Gubernur Viktor Diingatkan Jangan Bunuh Pariwisata NTT

Gubernur NTT, Viktor B Laiskodat

JAKARTA-Wacana Gubernur Nusa Tenggara Timur (NTT) Viktor B. Laiskodat agar wisatawan miskin tidak boleh berkunjung ke NTT karena destinasi wisata di NTT dirancang untuk wisatawan kaya dan kelas menengah ke atas (kelas premium atau delux tourism), sulit diwujudkan.

Pemerhati sosial dan budaya NTT di Jakarta, Petrus Salestinus mengatakan wacana pelarangan bagi wisatawan miskin untuk berkunjung ke NTT bertentangan dengan prinsip universal dari HAM, konstitusi (UUD 1945), dan UU No. 10 Tahun 2009, Tentang Kepariwisataan.

“Terutama jaminan atas hak setiap orang untuk bebas dari perlakuan yang bersifat diskriminatif atas dasar apapun. Pemerintah justru diwajibkan untuk melindungi orang yang mendapat perlakuan diskriminatif,” ujar Petrus di Jakarta, Sabtu (16/11).

Baca :  Sabtu-Minggu Diperkirakan Terjadi Lonjakan Penumpang

Di dalam pertimbangan lahirnya UU No. 10 Tahun 2009, Tentang Kepariwisataan di situ dikatakan bahwa kebebasan melakukan perjalanan dan memanfaatkan waktu luang dalam wujud berwisata merupakan bagian dari Hak Asasi Manusia.

Bahkan Kepariwisataan diselenggarakan berdasarkan asas adil dan merata, keseimbangan, kelestarian, keberlanjutan, demokratis dan kesetaraan. Itu berarti wisatawan kaya maupun wisatawan miskin punya hak dan kesempatan yang sama, tidak boleh dibatasi apalagi didiskriminasikan berdasarkan kelas. 

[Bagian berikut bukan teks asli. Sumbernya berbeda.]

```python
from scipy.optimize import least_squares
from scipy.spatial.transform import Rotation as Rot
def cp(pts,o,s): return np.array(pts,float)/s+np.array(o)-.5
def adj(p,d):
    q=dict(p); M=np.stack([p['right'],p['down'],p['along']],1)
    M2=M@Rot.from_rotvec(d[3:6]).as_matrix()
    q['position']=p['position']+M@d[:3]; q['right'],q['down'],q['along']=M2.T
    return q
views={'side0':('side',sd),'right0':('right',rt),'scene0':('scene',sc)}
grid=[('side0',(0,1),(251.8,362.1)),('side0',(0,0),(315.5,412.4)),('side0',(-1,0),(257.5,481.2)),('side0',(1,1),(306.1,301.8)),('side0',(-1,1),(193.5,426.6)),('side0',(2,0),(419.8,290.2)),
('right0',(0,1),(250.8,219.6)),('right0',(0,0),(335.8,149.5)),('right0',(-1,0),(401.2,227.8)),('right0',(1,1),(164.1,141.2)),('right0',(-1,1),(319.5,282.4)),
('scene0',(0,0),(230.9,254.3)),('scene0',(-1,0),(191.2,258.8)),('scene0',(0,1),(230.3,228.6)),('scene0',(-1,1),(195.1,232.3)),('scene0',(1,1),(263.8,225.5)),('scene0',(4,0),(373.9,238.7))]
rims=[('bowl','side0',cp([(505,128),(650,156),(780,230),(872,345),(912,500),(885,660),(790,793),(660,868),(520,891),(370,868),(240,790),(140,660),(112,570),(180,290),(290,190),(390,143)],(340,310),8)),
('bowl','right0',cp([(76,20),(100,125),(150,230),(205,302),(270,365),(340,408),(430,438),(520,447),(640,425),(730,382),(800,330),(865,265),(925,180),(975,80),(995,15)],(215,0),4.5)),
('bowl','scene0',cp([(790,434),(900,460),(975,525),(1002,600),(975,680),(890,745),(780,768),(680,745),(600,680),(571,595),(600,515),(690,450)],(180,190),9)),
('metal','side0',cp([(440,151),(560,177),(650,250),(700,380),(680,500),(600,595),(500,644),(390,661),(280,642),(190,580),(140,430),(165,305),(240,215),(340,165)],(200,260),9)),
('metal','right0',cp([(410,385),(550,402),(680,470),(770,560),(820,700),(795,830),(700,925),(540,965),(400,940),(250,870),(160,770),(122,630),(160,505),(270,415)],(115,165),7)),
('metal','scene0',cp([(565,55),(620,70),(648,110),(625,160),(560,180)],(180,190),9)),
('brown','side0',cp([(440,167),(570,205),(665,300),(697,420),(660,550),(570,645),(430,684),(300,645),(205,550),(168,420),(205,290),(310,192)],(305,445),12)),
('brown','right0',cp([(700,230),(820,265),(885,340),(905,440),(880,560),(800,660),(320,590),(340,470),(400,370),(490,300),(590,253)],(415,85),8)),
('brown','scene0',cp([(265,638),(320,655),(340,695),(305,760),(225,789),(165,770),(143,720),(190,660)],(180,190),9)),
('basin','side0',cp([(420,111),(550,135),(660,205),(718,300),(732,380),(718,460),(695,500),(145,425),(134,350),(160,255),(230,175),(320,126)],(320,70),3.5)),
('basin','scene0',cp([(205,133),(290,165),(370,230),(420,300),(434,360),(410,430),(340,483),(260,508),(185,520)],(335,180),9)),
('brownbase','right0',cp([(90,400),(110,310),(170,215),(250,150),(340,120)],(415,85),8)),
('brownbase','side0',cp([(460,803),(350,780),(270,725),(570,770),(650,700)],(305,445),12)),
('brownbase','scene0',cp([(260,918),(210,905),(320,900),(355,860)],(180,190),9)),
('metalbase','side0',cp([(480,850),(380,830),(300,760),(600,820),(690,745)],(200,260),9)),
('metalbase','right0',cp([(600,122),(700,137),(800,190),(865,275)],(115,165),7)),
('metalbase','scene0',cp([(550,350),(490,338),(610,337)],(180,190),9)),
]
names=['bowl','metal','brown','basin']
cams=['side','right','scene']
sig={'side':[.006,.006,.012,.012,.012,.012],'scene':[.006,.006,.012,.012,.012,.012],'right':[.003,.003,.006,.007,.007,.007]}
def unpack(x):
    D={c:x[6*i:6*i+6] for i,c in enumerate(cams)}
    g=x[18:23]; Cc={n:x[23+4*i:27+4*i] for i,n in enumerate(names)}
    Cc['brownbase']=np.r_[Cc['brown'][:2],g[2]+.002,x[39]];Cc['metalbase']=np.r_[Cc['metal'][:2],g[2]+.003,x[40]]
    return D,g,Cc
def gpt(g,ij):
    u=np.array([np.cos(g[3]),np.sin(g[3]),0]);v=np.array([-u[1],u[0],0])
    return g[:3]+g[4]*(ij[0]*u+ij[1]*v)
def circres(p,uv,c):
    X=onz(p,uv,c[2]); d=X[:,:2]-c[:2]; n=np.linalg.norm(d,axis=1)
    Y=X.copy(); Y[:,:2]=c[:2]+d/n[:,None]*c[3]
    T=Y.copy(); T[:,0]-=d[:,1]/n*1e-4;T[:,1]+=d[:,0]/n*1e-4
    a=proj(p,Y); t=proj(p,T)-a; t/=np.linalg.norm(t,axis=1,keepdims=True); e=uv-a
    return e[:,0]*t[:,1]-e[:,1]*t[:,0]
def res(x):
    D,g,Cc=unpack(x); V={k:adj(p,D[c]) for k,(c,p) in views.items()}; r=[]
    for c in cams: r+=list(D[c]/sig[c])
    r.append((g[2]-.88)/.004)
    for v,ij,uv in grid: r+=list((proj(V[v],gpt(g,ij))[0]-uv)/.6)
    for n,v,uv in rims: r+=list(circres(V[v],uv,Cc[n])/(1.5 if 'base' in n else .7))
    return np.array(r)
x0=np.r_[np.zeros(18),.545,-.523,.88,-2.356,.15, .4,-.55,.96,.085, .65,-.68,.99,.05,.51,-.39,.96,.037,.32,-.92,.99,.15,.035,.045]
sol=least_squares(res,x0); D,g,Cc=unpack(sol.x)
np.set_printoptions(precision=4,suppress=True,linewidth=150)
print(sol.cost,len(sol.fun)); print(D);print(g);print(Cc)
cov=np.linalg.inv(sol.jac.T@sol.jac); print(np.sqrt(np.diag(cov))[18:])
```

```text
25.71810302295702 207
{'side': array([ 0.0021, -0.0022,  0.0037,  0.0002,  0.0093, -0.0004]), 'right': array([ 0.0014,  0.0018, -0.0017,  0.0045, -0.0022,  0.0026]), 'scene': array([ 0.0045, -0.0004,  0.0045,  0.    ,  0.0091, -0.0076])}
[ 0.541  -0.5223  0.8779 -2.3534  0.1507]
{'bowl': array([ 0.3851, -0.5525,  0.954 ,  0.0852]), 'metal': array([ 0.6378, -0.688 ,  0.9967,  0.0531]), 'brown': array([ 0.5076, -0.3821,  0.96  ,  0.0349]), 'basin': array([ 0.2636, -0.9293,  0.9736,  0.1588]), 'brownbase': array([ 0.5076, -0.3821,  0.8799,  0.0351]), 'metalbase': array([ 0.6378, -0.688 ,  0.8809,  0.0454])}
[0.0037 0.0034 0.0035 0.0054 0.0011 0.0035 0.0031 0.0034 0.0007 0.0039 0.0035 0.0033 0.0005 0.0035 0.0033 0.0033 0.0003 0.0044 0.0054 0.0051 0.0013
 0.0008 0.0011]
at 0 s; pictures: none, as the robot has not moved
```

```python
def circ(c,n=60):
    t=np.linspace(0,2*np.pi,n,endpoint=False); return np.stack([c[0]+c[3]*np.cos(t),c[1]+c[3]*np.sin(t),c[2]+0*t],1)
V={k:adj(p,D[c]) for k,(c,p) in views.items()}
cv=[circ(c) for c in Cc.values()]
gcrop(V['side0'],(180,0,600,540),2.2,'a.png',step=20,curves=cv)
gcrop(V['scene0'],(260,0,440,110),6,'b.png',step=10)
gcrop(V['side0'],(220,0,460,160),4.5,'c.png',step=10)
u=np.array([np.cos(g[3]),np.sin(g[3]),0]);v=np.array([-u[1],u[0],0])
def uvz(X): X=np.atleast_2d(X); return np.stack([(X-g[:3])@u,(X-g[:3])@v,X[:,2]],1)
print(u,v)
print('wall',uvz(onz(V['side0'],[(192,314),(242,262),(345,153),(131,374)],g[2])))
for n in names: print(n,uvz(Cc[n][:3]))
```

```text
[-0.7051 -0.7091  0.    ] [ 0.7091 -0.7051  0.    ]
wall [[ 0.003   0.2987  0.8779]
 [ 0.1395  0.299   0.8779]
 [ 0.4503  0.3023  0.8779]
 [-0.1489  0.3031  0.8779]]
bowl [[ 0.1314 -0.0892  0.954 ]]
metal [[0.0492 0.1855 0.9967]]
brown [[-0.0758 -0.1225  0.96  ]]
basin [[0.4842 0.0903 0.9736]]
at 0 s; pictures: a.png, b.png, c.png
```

“Wisatawan yang belum cukup uang bisa saja hanya datang tetapi tidak dapat masuk ke obyek wisata tertentu yang eksklusif dan itulah hukum HAM, ada kebebasan tetapi juga ada pembatasan yang harus diterima,” jelasnya.

Dengan demikian wacana Gubernur NTT bahwa wisatawan miskin tidak boleh datang ke NTT, tidak akan bisa dirumuskan dalamsebuah kebijakan. Hal ini jelas melanggar hukum bahkan sulit untuk diimplementasikan, karena bertentangan dengan HAM, Konstitusi, dengan UU Kepariwisataan bahkan dengan tujuan negara yang secara prinsip melindungi hak setiap orang untuk melakukan dan memanfaatkan waktu luang dalam wujud berwisata yang merupakan bagian dari Hak Asasi Manusia.

Baca :  Wisata Halal Penggerak Utama Industri Halal Indonesia

“Ini negara hukum, NTT adalah bagian dari NKRI karena itu tunduk pada hukum nasional dan prinsip-prinsip universal lainnya seperti HAM dll,” tegasnya.